Da bei dem technischen Check weitere Mängel am Beteiligungsmobil entdeckt wurden, entfernten die Teilnehmenden unter fachkräftiger Anleitung den Aufbau des Mobils in der Werkstatt. Zum zweiten Mal kam der Wagen dann auf der „Fête de la reUNION“ am 21. Juni 2019 zum Einsatz. Dort wurde er zu einem einladenden Informationsstand umfunktioniert, an dem Mitarbeiter*innen von Karame e.V. Auskunft über das Engagement im Kiez durch Vereine, AGs und unterschiedliche Förderer gaben sowie einzelne Projekte vorstellten.

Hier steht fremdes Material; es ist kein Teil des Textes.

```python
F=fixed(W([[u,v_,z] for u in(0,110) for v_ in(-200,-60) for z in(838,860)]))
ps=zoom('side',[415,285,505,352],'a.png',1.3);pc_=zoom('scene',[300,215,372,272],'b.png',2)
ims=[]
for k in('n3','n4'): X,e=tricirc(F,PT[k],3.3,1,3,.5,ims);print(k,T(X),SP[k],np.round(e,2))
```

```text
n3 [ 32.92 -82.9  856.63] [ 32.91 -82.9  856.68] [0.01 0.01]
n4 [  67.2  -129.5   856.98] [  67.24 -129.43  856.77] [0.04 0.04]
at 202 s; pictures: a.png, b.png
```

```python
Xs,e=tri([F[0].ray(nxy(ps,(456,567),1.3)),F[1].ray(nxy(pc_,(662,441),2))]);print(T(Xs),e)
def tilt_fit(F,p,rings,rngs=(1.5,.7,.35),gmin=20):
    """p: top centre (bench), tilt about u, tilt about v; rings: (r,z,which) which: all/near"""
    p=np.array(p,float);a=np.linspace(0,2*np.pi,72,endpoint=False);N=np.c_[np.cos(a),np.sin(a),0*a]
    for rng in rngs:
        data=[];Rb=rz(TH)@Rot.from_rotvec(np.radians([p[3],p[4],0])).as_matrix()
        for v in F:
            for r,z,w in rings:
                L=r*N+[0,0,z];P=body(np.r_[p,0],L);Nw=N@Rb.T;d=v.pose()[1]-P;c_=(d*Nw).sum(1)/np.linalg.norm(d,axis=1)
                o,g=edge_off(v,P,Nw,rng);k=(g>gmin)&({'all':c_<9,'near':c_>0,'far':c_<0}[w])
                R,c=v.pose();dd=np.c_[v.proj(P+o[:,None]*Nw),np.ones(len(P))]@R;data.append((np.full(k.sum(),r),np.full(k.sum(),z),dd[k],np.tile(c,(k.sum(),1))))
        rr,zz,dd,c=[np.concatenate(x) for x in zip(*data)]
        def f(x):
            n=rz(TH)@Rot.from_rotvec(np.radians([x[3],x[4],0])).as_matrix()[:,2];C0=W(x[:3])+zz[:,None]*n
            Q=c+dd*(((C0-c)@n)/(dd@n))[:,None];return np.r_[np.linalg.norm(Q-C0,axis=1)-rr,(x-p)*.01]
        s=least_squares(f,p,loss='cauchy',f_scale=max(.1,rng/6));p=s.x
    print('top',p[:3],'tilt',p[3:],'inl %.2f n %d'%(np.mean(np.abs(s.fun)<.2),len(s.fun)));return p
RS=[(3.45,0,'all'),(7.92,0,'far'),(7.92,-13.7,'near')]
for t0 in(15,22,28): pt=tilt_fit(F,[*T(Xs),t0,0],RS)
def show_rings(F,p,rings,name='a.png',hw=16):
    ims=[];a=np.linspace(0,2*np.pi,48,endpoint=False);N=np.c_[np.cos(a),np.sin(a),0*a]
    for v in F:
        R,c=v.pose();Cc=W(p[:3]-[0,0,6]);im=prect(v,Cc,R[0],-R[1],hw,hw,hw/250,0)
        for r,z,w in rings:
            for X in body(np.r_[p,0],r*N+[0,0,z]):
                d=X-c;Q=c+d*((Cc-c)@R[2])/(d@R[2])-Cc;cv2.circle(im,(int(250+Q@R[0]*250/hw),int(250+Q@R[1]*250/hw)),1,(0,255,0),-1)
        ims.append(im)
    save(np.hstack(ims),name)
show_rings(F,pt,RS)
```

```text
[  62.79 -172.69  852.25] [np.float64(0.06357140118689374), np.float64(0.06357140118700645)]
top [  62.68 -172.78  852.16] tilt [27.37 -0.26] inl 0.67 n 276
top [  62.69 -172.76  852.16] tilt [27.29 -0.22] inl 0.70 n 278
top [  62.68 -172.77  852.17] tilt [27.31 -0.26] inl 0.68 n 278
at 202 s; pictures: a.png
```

Antragsteller*inKarame e.V.
Ramadan und Schule

Die von der Ibn-Rushd-Goethe Moschee am 08. Mai 2019 organisierte Veranstaltung „Ramadan und Schule“ adressierte besonders Lehrer*innen und bot die Möglichkeit, über eigene individuelle Herausforderungen im Unterricht zu sprechen. Als Referenten gaben Rechtsanwältin Seyran Ateş, der Psychologe Ahmad Mansour, Ärztin Prof. Dr. Meryam Schouler-Ocak sowie Imam Mohammed El-Kateb in ihren eigenen Kompetenzfeldern hilfreiche Handlungsempfehlungen und Tipps. Im Verlauf der Veranstaltung meldeten sich zahlreiche Lehrer*innen und berichteten über ihre  herausfordernden Situationen mit Schüler*innen. Von Konzentrationsschwierigkeiten bis hin zu Bewusstlosigkeit, von der Befreiung vom Schulunterricht und von sozialem Druck seitens der Community war die Rede. Die rund 120 Pädagog*innen waren erfreut über die von uns ins Leben gerufene Veranstaltung und bekundeten uns gegenüber den Wunsch nach weiteren Veranstaltungen, um eine Plattform zu schaffen auf der kritische Themen diskutiert werden können.